Fay Hield (nella foto) è una cantante, operatrice culturale e ricercatrice di etnomusicologia all’Università di Sheffield. Fay è (probabilmente insieme al marito Jon Boden, già leader di Bellowhead) la figura di spicco della scena contemporanea inglese, che non conosce momenti di stanca o annate di transizione. “Wrackline” (Il suo quarto album) conferma, e se possibile supera, le buone cose dette e scritte in occasione dei lavori passati.
Accompagnata dalla medesima band del disco precedente (“Old Adam”, uscito nel 2006 sempre per la storica etichetta Topic), Hield regala uno sforzo ancora maggiore: alla solita cospicua selezione di brani tradizionali, che componevano il lavoro passato (al netto di una bella cover di un classico minore di Tom Waits, “The Briar and The Rose”) e le sue prime produzioni, affianca un buon numero di brani scritti per l’occasione.
“Wrack Line” è la linea di battigia che delimita il bagnato dall’asciutto, e quindi il noto dall’ignoto, il certo dall’incerto, le facoltà dell’uomo dai poteri di una Natura invincibile e a volte beffarda.
L’ambientazione di questo lavoro è molto scura e si dipana fra storie soprannaturali, incantesimi, streghe, fantasmi, tempeste e classiche ballate truculente e sanguinose (“Cruel Mother”). Una tenebrosità che arriva dalla produzione recente di June Tabor, ma senza la solennità che la prevalenza nel sound del pianoforte conferisce a quei lavori. La cifra del disco, oltre ad una registrazione impeccabile, è la voce di Fay Hield: intonazione infallibile, un’inflessione ancora tradizionale nell’approccio ma decisamente moderna nel piglio; e poi l’affiatamento della band, un accompagnamento elegante, mai sopra le righe e perfettamente intonato alla voce della leader, con i fidi Sam Sweeney al violino, Rob Harbron a concertina e chitarra, Ben Nicholl al contrabbasso e i cori di Ewan MacPherson.

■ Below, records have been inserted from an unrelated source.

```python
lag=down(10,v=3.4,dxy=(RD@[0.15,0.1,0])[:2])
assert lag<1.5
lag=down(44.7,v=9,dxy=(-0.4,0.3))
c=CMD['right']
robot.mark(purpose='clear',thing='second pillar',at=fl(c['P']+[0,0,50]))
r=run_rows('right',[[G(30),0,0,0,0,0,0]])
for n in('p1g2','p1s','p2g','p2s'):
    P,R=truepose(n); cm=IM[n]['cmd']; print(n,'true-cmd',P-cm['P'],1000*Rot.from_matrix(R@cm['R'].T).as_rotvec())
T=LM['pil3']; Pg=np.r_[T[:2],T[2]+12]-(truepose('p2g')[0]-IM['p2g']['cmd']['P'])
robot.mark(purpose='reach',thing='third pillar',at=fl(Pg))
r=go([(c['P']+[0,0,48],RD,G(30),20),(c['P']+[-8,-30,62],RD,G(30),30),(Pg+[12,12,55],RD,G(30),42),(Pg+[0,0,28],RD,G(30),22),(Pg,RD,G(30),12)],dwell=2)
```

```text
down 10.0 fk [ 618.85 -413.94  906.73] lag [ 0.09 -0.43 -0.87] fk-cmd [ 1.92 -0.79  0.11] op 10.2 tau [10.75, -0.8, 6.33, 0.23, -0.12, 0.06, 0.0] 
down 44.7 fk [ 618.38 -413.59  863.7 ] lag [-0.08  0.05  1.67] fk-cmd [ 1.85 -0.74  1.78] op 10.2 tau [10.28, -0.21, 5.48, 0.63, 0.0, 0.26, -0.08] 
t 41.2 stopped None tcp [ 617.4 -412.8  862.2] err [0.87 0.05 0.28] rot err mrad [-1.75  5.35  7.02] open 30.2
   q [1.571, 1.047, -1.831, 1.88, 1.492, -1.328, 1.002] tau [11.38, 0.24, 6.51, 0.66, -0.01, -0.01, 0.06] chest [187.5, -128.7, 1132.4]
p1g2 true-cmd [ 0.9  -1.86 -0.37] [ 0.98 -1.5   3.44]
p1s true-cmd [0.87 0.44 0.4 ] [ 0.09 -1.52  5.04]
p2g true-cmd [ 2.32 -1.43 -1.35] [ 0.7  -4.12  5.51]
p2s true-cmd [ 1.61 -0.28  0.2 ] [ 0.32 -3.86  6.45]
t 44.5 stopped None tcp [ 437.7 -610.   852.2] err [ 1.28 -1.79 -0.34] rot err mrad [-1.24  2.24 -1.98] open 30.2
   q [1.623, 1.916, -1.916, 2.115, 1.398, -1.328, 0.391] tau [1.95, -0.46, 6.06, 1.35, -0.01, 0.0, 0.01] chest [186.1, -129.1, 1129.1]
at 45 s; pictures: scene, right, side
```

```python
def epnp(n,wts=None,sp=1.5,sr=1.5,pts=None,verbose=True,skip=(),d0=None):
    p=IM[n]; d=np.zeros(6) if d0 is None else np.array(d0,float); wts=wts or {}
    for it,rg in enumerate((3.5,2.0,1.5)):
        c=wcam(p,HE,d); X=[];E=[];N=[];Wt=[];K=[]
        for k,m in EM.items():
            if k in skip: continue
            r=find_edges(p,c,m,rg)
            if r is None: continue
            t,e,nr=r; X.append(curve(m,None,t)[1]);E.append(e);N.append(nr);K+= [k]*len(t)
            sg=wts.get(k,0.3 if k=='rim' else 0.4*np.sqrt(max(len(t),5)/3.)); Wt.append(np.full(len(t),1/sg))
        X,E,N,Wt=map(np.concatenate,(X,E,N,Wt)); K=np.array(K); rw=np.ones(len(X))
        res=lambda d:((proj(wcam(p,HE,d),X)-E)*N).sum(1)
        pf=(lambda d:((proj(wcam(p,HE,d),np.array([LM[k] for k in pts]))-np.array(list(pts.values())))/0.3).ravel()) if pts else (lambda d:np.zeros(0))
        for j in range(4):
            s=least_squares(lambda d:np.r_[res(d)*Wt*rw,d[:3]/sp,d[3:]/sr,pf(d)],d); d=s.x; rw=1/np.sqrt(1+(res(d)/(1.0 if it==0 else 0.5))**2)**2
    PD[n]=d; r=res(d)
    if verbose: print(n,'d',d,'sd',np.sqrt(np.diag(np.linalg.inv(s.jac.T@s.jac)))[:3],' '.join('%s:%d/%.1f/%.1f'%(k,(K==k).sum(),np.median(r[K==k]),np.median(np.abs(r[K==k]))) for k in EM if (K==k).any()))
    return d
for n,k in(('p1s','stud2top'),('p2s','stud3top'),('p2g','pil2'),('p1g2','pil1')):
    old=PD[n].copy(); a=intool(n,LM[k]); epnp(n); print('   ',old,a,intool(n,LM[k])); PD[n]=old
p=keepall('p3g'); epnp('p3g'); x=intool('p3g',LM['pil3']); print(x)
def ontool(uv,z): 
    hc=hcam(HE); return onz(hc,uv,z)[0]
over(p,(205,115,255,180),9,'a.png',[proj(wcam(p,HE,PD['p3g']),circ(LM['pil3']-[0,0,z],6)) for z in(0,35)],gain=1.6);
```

Difficile scegliere quali brani meritino la menzione, dato che in tre quarti d’ora di musica non vi sono tracce che possano essere definite meramente riempitive; le preferenze del sottoscritto vanno comunque alla canzone di apertura “Hare Spell”, testo tradizionale su musica originale, alle due tracce che vedono Fay Hield imbracciare il banjo “Jenny Wren” e “Sweet William’s Ghost”, e all’eterea “Swirling Eddies”. Interessante la circolarità della tracklist, dove all’iniziale “Hare Spell” si giustappone in chiusura “When She Comes”, medesima storia però raccontata dal punto di vista delle lepre. Un bellissimo album che conquista già dal primo momento e con gli ascolti successivi cresce ulteriormente.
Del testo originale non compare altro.